Appending here two mails from an upstream dev(Dave Airlie). I'll talk to Jan how do deal with this in the near future. -Andy
We want to ship packages with all new features wherever possible. But we have to make sure, that at least 2D is always working and 3D should be stable and fast. We know we will often run into bugs first but our community likes it - see us as a big testing group for you :)
Unless you have a large amount of time of ppl with experience of graphics I'd recommned the following (below)..
That's why we ask for your recommendations what is already usable and worth packing.
1) kernel drm modules: Is it enough to ship the latest stable kernel? Or do you recommend drm-next or any other branch replacing the the default kernel modules in /lib/modules/${_kernver}/updates/ ? We are thinking about such additional packages we can update more often if needed (we did so in the past for nouveau-drm). Do you recommend to enable kms now by default for all chips?
Ship Linus kernel, when things leave staging, you can generally turn them on, not before unless you can provide the support to users and upstream feedback cycles for bugs. Its worse for us when ppl have a load of binary packages that the distro has just picked in the middle of a dev cycle and never upgrade. We generally provide experimental features so we can get feedback and debug them, shipping these without a supporting person in the distro keeping the feedback cycle alive is actually a drain on our end. We get bug reports for sutff 2-3 mths after we've fixed it because of some distros.
2) libdrm What configuration is recommended? Is enable eperimental api code needed and recommended for for certain chips?
Same, leave it alone, --enable-udev is probably all oyu want.
3) mesa Do you still recommend 7.6.1? When will it make sense to package 7.7? When Xorg 1.8 is out or when will the driver make use of 7.7 features?
7.7 is out, probably best to ship it now. since it contains all 7.6.1 fixes
4) Driver packages should be announced clearly on what they depend. Maybe better or more clear branching is needed.
Generally if there is experimental APIs then you need to do the research with normal packages on a Linux distro, the latest released everything should be the best option.
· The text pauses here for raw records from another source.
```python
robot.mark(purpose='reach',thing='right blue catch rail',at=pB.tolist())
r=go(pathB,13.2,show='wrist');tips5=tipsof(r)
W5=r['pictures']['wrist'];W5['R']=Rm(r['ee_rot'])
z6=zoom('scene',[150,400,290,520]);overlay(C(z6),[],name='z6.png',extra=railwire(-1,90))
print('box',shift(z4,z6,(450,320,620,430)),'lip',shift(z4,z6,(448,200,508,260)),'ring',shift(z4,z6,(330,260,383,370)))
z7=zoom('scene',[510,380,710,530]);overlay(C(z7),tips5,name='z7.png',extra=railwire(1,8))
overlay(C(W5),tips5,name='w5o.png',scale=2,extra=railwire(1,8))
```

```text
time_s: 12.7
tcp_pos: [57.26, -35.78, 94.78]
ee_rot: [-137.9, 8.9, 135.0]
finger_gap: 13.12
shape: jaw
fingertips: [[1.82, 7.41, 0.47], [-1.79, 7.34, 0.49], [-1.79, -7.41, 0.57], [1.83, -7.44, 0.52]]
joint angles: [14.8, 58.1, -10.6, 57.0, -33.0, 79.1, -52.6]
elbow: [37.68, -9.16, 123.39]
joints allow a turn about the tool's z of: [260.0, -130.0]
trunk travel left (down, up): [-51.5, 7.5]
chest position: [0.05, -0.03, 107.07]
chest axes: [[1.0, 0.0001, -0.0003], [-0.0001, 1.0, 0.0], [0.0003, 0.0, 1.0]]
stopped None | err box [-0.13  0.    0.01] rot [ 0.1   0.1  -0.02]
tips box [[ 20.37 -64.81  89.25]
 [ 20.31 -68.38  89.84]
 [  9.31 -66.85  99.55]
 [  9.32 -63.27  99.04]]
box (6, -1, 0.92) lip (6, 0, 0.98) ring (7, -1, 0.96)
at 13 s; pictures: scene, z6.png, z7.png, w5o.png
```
Dave.
Shipping only stable releases and not staging stuff is less work for us but would leave people with new Ati cards in the dark.
All ATI cards shipping so have fine 2D support with the latest kernel + latest stable ATI driver (apart from displayport), if we had stable 3D of the quality you wanted it would have shipped.
Right now Radeon is the bad player. DRI1 isn't maintained for a long time. My X200m driven notebook never worked well with old hardware accelerated mode (freezes at login). DRI2 rewrite/KMS made it work well in Kernel .31 series and new libdrm with experimental ati api. It also worked stable but slow for most modern Ati cards. Kernel .32 series now speeds up stuff but gives freezes and lookups through all chipset families. We just reverted to old api in our stable repositories. But we want to fix it in our testing repositories.
DRI1 is still maintained and although we won't be adding new features to it, we still provide bug fixes, a bug fix for the x200m just went into the stable ATI branch this week for DRI1/UMS systems. So you are the perfect example of the problem we face with distros shipping KMS with no feedback loop, you say your x200m (this chipset is the worst in existance, not even AMD know how it works, so I expect it'll never be stable), regressed between .31 and .32, I'm not sure if we have a bug report of a git bisection to figure out which patch causes this so we can revert it. We haven't added many new features to the DRI2 kernel at all for rs480 so if it worked under .31 it most likely was something small in .32.
What's the best way to go? Report it to upstream and wait for rare fixes in Linus' kernels or provide full drm replacements from drm/radeon-next branch? We could react much faster and give more feedback that way.
Stay with Linus tree unless you can follow lists and guide users, adding new features that aren't stable means you face the problems you are seeing, and thus require the manpower to help with t hem.
releases to get branched code with a small announcement saying "hey, this shot now supports new features introduced by libdrm/mesa/Xorg/whatever..."
When KMS is out of staging we will be doing normal stuff, so far we don't recommend KMS to distros and we haven't shipped a libdrm or DDX with KMS enabled so we have no branch on which to do those sort of things. Dave.